Some folks prefer hunting springtime flounder out of a shallow water boat. Many claim this tactic allows them to cover quite a bit of shoreline in much less time, but I always prefer to get out of the boat and wade. I think doing so allows for a more stealth approach, and it also offers me a much better opportunity to be thorough in my investigation of the area.
You may have heard, and may still hear today, that there’s no better bait for flounder than a mud minnow. However, artificial baits work well, also.
A lot of flounder have been taken over the years on bottom-hugging crank baits such as MirroLures or gold and silver Johnson Sprite spoons, as well as a wide range of plastics—shrimp tails, flounder pounders, sand eels, shad, bull minnows, etc. Some of you may have even experienced a flounder hitting your top water plug. It’s happened!
Once you decide on which structure to approach and which bait you are going to use, you will still be in need of one key-ingredient for successful flounder fishing. That ingredient is water movement, or current.
These flatfish don’t move around a lot. Instead, they often tend to sit stationary in one spot on the bay floor while they let the moving water do all the work of washing food in their direction.
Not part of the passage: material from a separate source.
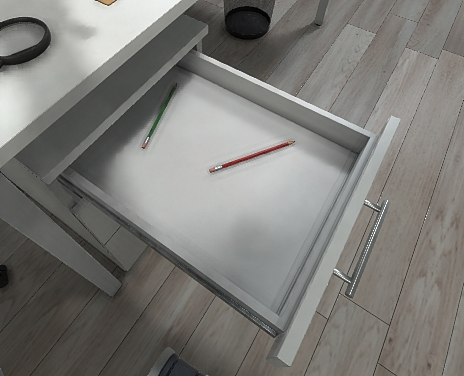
Water movement is favorable in most any fishing scenario, but it is downright crucial for prosperous flounder fishing.
There is any of a number of ways to set-up to take full advantage of moving water. However, one way has been effective over and over again—the reverse-funnel method.
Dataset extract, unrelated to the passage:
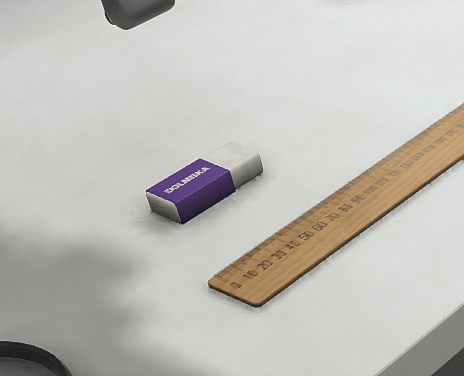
It works like this. First, try to find a bayou, or inlet capable of draining water out of a back lake area and into a larger body of water such as the main bay system. Next, set-up your wading session along the shoreline on the main bay side adjacent to the mouth of the bayou or inlet Do this about an hour prior to the peak-time of the next falling tide.
Tidal changes can move great amounts of water in a relatively short period of time. When this happens at the mouths of these small drains, the effect is similar to turning a funnel upside-down and pouring water through the small end of the funnel. The water is now exiting the funnel at the larger end.
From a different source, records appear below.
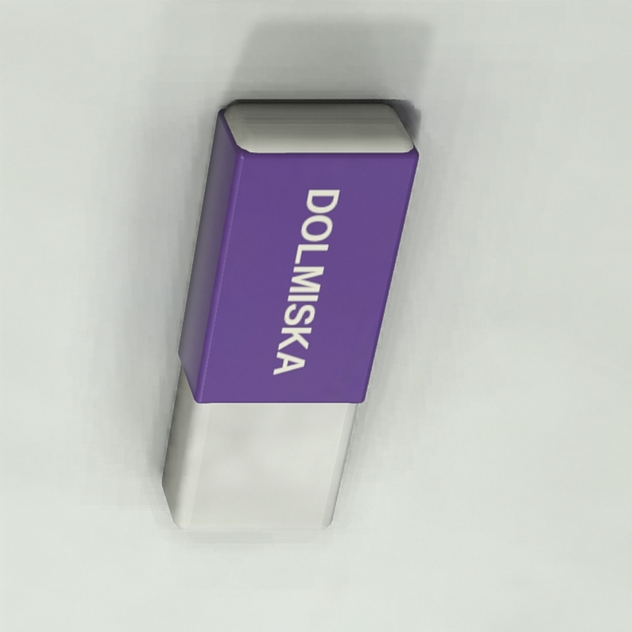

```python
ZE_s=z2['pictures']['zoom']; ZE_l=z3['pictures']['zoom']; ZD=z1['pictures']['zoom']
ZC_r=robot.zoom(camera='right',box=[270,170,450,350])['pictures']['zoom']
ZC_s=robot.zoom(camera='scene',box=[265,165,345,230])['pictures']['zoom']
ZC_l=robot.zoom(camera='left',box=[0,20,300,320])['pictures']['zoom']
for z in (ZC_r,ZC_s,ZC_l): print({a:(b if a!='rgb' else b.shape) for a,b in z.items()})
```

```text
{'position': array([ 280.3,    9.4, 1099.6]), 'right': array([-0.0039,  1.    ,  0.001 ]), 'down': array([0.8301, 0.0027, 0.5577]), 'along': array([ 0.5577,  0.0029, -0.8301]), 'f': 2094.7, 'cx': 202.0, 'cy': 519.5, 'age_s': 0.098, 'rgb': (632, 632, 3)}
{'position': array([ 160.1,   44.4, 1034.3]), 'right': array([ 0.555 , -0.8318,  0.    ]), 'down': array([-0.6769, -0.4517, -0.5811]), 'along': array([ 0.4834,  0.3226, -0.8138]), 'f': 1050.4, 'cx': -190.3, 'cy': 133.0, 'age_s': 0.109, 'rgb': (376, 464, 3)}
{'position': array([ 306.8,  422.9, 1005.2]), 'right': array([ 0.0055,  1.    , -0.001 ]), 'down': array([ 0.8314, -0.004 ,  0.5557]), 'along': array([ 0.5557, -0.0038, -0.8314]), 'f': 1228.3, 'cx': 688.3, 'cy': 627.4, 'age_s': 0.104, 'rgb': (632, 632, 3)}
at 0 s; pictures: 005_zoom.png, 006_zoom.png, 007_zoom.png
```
As the water flows out of the back lake through the constriction of the small bayou or inlet, substantial amounts of sediment and food morsels are also washed into the main bay system.
When this happens, you need to be in place and ready for action. A lot of “old salts” might even tell you flounder fishing doesn’t get any better than that, unless of course you happen to be doing this right at, or around, the time of a full-moon. Until next time, have fun out there and be safe!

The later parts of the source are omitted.